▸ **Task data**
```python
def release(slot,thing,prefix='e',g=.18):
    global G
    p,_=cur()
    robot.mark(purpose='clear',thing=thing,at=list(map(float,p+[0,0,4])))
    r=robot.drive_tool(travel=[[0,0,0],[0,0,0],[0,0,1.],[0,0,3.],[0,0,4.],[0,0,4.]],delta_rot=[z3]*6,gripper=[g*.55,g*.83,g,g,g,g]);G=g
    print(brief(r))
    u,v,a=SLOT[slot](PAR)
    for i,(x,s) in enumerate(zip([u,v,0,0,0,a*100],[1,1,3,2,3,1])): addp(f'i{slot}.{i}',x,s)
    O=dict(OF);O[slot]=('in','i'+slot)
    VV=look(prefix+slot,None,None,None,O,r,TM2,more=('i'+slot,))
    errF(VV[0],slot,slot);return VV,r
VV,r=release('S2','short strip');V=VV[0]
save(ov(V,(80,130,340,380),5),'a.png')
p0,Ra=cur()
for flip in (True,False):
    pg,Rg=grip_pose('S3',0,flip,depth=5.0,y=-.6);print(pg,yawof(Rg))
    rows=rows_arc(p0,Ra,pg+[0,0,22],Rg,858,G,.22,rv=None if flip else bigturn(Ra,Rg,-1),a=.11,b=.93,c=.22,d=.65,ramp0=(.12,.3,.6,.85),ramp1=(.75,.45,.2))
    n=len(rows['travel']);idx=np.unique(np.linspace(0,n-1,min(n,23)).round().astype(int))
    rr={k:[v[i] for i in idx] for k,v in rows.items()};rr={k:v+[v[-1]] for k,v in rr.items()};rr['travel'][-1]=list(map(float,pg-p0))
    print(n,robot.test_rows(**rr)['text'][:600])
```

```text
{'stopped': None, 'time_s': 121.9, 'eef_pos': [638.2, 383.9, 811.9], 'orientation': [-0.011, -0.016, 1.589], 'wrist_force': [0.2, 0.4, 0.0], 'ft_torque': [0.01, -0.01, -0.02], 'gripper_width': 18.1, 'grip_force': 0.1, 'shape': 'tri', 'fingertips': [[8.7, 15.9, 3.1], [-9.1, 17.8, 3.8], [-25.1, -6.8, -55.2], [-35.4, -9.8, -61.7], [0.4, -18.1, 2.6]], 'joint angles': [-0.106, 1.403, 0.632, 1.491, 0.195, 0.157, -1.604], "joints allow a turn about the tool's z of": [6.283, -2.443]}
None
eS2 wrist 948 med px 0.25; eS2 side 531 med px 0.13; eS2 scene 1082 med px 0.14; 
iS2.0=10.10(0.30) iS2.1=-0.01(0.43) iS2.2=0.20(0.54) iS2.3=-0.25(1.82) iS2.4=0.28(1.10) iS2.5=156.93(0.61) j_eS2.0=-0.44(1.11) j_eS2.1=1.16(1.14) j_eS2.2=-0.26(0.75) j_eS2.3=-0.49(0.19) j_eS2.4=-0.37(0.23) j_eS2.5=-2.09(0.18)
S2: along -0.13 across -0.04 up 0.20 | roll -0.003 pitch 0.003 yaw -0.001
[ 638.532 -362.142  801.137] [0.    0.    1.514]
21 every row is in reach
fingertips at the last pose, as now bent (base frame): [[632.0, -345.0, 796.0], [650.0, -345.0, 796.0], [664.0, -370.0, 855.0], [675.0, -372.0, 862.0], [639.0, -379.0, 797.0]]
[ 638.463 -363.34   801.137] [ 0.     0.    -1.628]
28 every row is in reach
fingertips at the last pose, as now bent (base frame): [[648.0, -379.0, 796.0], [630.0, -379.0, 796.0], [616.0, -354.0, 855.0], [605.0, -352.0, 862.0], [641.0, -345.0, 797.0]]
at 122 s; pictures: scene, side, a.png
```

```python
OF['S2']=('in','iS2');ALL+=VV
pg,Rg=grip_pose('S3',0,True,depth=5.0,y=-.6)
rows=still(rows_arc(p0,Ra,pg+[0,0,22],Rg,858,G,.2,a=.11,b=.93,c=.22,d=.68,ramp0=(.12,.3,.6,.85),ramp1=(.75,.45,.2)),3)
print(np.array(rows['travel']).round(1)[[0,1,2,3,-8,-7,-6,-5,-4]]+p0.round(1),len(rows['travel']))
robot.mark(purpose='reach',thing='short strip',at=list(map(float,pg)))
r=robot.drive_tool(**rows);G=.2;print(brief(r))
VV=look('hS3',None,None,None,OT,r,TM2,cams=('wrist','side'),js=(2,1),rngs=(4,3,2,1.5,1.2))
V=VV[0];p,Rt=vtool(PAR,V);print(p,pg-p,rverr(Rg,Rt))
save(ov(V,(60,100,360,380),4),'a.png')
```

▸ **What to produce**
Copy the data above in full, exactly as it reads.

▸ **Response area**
```python
def release(slot,thing,prefix='e',g=.18):
    global G
    p,_=cur()
    robot.mark(purpose='clear',thing=thing,at=list(map(float,p+[0,0,4])))
    r=robot.drive_tool(travel=[[0,0,0],[0,0,0],[0,0,1.],[0,0,3.],[0,0,4.],[0,0,4.]],delta_rot=[z3]*6,gripper=[g*.55,g*.83,g,g,g,g]);G=g
    print(brief(r))
    u,v,a=SLOT[slot](PAR)
    for i,(x,s) in enumerate(zip([u,v,0,0,0,a*100],[1,1,3,2,3,1])): addp(f'i{slot}.{i}',x,s)
    O=dict(OF);O[slot]=('in','i'+slot)
    VV=look(prefix+slot,None,None,None,O,r,TM2,more=('i'+slot,))
    errF(VV[0],slot,slot);return VV,r
VV,r=release('S2','short strip');V=VV[0]
save(ov(V,(80,130,340,380),5),'a.png')
p0,Ra=cur()
for flip in (True,False):
    pg,Rg=grip_pose('S3',0,flip,depth=5.0,y=-.6);print(pg,yawof(Rg))
    rows=rows_arc(p0,Ra,pg+[0,0,22],Rg,858,G,.22,rv=None if flip else bigturn(Ra,Rg,-1),a=.11,b=.93,c=.22,d=.65,ramp0=(.12,.3,.6,.85),ramp1=(.75,.45,.2))
    n=len(rows['travel']);idx=np.unique(np.linspace(0,n-1,min(n,23)).round().astype(int))
    rr={k:[v[i] for i in idx] for k,v in rows.items()};rr={k:v+[v[-1]] for k,v in rr.items()};rr['travel'][-1]=list(map(float,pg-p0))
    print(n,robot.test_rows(**rr)['text'][:600])
```

```text
{'stopped': None, 'time_s': 121.9, 'eef_pos': [638.2, 383.9, 811.9], 'orientation': [-0.011, -0.016, 1.589], 'wrist_force': [0.2, 0.4, 0.0], 'ft_torque': [0.01, -0.01, -0.02], 'gripper_width': 18.1, 'grip_force': 0.1, 'shape': 'tri', 'fingertips': [[8.7, 15.9, 3.1], [-9.1, 17.8, 3.8], [-25.1, -6.8, -55.2], [-35.4, -9.8, -61.7], [0.4, -18.1, 2.6]], 'joint angles': [-0.106, 1.403, 0.632, 1.491, 0.195, 0.157, -1.604], "joints allow a turn about the tool's z of": [6.283, -2.443]}
None
eS2 wrist 948 med px 0.25; eS2 side 531 med px 0.13; eS2 scene 1082 med px 0.14; 
iS2.0=10.10(0.30) iS2.1=-0.01(0.43) iS2.2=0.20(0.54) iS2.3=-0.25(1.82) iS2.4=0.28(1.10) iS2.5=156.93(0.61) j_eS2.0=-0.44(1.11) j_eS2.1=1.16(1.14) j_eS2.2=-0.26(0.75) j_eS2.3=-0.49(0.19) j_eS2.4=-0.37(0.23) j_eS2.5=-2.09(0.18)
S2: along -0.13 across -0.04 up 0.20 | roll -0.003 pitch 0.003 yaw -0.001
[ 638.532 -362.142  801.137] [0.    0.    1.514]
21 every row is in reach
fingertips at the last pose, as now bent (base frame): [[632.0, -345.0, 796.0], [650.0, -345.0, 796.0], [664.0, -370.0, 855.0], [675.0, -372.0, 862.0], [639.0, -379.0, 797.0]]
[ 638.463 -363.34   801.137] [ 0.     0.    -1.628]
28 every row is in reach
fingertips at the last pose, as now bent (base frame): [[648.0, -379.0, 796.0], [630.0, -379.0, 796.0], [616.0, -354.0, 855.0], [605.0, -352.0, 862.0], [641.0, -345.0, 797.0]]
at 122 s; pictures: scene, side, a.png
```

```python
OF['S2']=('in','iS2');ALL+=VV
pg,Rg=grip_pose('S3',0,True,depth=5.0,y=-.6)
rows=still(rows_arc(p0,Ra,pg+[0,0,22],Rg,858,G,.2,a=.11,b=.93,c=.22,d=.68,ramp0=(.12,.3,.6,.85),ramp1=(.75,.45,.2)),3)
print(np.array(rows['travel']).round(1)[[0,1,2,3,-8,-7,-6,-5,-4]]+p0.round(1),len(rows['travel']))
robot.mark(purpose='reach',thing='short strip',at=list(map(float,pg)))
r=robot.drive_tool(**rows);G=.2;print(brief(r))
VV=look('hS3',None,None,None,OT,r,TM2,cams=('wrist','side'),js=(2,1),rngs=(4,3,2,1.5,1.2))
V=VV[0];p,Rt=vtool(PAR,V);print(p,pg-p,rverr(Rg,Rt))
save(ov(V,(60,100,360,380),4),'a.png')
```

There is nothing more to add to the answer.